Valle del Cauca, Colombia. 08 de septiembre de 2026. La agricultura tiene una escala significativa en Colombia y cumple un papel relevante en el desarrollo productivo del país. Con 5,9 millones de hectáreas cultivadas y una producción agropecuaria de 41,7 millones de toneladas, según cifras presentadas por el Ministerio de Agricultura, su magnitud evidencia la importancia de esta actividad para la economía nacional.La dimensión de este sector desencadena un reto en materia de productividad y aprovechamiento de recursos como el agua y el suelo. El Día Mundial de la Agricultura invita a reflexionar sobre estos desafíos y sobre el papel de la tecnología, la información y el conocimiento agronómico como herramientas para entender mejor los cultivos, tomar decisiones más precisas y encontrar nuevas formas de producir.Los cultivos de caña son un ejemplo de cómo esa transformación ya está ocurriendo actualmente. Con soluciones aplicadas a la gestión del agua y fertilizantes, la toma de decisiones informadas y el manejo de plagas, la industria de la caña muestra cómo estas herramientas pueden integrarse en diferentes etapas del proceso agrícola.Tres prácticas que ya se aplican en el cultivo de cañaProvidencia, ingenio azucarero colombiano ubicado en el Valle del Cauca, ha incorporado estas herramientas a su operación en campo.

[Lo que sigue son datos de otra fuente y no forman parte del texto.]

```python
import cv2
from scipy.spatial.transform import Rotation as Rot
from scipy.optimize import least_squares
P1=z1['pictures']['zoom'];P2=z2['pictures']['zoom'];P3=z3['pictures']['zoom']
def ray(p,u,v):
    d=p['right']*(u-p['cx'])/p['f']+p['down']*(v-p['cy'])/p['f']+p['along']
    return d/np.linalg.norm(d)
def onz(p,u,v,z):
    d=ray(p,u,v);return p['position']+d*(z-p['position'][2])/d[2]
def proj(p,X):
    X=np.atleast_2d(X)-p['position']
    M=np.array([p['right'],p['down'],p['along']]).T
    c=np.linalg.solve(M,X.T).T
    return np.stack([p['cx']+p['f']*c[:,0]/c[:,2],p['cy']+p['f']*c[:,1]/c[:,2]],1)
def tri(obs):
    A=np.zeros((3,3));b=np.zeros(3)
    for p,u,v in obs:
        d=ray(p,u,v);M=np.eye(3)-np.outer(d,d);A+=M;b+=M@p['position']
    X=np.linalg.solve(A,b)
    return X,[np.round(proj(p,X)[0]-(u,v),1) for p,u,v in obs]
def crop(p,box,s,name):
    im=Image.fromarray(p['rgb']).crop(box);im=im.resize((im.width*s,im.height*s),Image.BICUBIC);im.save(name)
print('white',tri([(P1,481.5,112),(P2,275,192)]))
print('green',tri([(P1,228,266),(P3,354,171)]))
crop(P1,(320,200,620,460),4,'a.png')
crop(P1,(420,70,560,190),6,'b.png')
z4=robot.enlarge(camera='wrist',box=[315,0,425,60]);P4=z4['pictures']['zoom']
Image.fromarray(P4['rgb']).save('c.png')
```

Así se reflejan en tres prácticas concretas que buscan responder a necesidades del cultivo y aprovechar mejor los recursos disponibles. Usar el agua y fertilizantes según las necesidades del cultivo: uno de los principales desafíos está en gestionar el recurso de acuerdo con lo que requiere la caña. Para hacerlo, Providencia implementa un plan estratégico de riego y fertilización a tasa variable que, a partir del análisis de las condiciones y necesidades del cultivo, permite definir cómo, cuándo y dónde utilizar el agua y fertilizante de manera más eficiente. Este plan se ejecuta mediante diferentes herramientas y tecnologías, como pivotes centrales, rampas de riego de aplicación lateral, que avanzan horizontalmente sobre el cultivo; cañones viajeros, que se desplazan para regar de forma lineal; y riego por goteo, muestreo georreferenciado de suelos, abonadoras con control de dosis que lleva el agua directamente a la raíz de la caña y aplican metro a metro la cantidad precisa de fertilizante.

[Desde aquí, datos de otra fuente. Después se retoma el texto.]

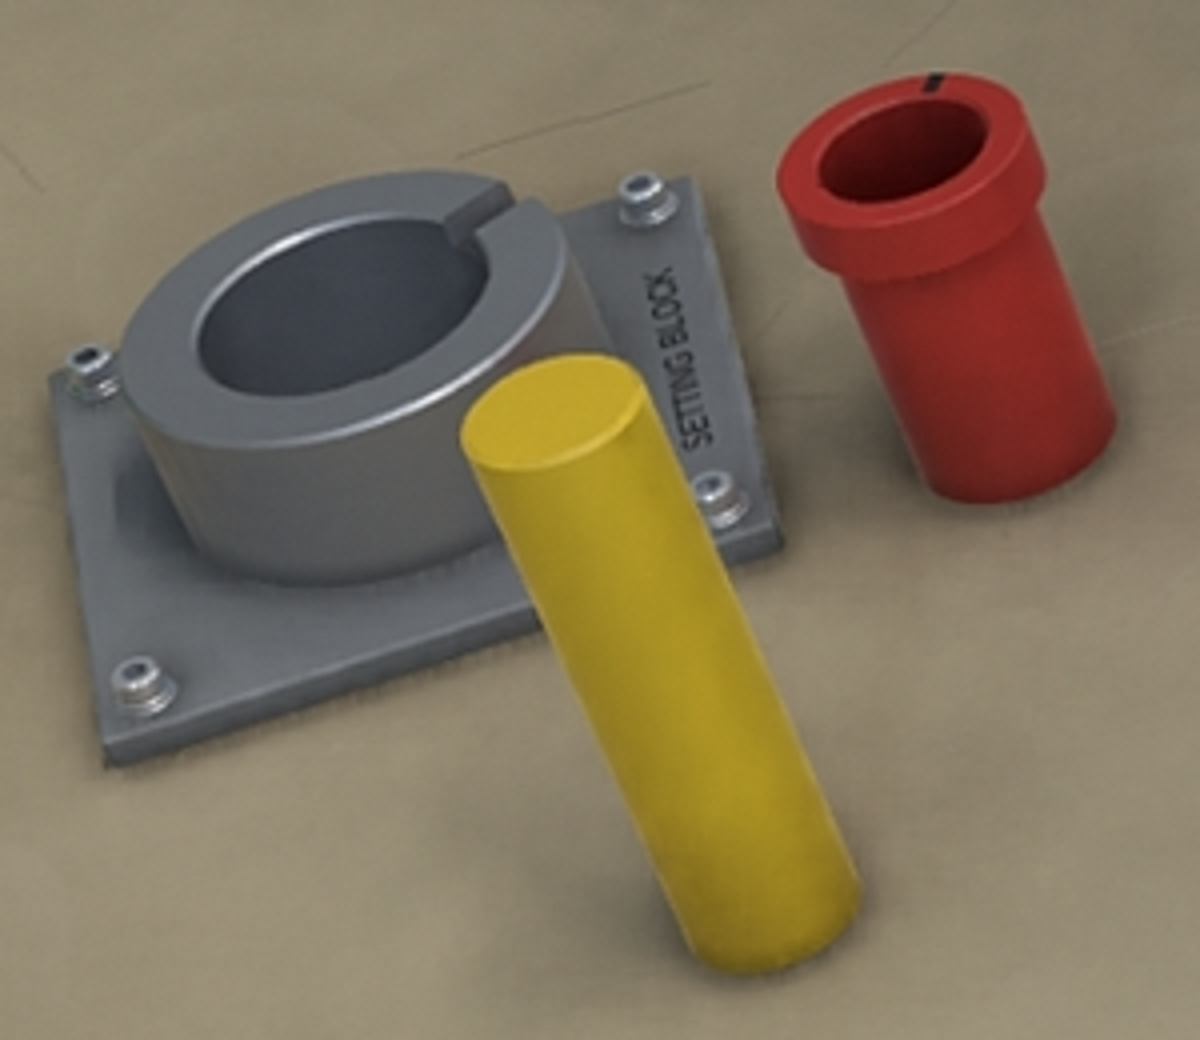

Estas soluciones pueden reducir hasta en un 50 % el consumo de agua y un 25 % de fertilizante frente a sistemas convencionales, ayudando a responder a las necesidades de la caña mientras se hace un uso más responsable de los recursos. Tomar decisiones informadas con sensores: conocer mejor las condiciones del cultivo permite planificar con mayor precisión cada etapa del proceso. El uso de GPS, estaciones robóticas, satélites, telemetría en tractores, junto con el análisis de datos, permite planificar las labores agrícolas, uso de la maquinaria y condiciones del cultivo para la toma de decisiones sobre el uso del suelo, el agua y los insumos. Así, la información se convierte en una herramienta para orientar distintas etapas del proceso productivo.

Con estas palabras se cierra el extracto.